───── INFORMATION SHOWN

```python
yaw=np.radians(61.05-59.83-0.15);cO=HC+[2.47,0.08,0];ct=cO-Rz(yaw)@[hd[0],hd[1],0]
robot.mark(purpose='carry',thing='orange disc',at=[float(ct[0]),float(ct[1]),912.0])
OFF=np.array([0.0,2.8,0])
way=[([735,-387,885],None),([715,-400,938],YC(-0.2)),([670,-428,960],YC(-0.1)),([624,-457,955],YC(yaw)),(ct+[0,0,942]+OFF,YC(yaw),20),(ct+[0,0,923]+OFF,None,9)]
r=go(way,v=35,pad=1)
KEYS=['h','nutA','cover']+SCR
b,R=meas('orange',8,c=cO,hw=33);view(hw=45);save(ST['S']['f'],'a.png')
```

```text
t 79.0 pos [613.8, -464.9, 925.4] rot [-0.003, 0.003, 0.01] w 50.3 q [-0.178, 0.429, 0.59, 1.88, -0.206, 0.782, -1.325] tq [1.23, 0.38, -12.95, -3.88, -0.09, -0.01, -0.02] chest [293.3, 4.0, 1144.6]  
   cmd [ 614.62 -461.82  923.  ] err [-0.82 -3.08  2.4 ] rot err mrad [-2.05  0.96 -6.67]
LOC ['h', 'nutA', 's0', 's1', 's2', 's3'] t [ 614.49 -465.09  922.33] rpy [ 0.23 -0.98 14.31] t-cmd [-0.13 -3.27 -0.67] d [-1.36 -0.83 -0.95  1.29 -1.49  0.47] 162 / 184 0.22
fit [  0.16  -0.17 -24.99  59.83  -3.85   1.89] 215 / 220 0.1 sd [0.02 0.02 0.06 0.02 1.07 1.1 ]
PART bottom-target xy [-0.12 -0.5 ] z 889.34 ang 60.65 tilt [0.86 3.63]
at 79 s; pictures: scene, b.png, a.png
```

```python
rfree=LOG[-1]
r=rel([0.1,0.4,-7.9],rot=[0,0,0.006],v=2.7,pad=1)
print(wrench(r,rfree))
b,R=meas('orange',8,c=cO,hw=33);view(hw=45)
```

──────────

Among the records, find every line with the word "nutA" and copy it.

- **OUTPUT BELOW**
KEYS=['h','nutA','cover']+SCR
LOC ['h', 'nutA', 's0', 's1', 's2', 's3'] t [ 614.49 -465.09  922.33] rpy [ 0.23 -0.98 14.31] t-cmd [-0.13 -3.27 -0.67] d [-1.36 -0.83 -0.95  1.29 -1.49  0.47] 162 / 184 0.22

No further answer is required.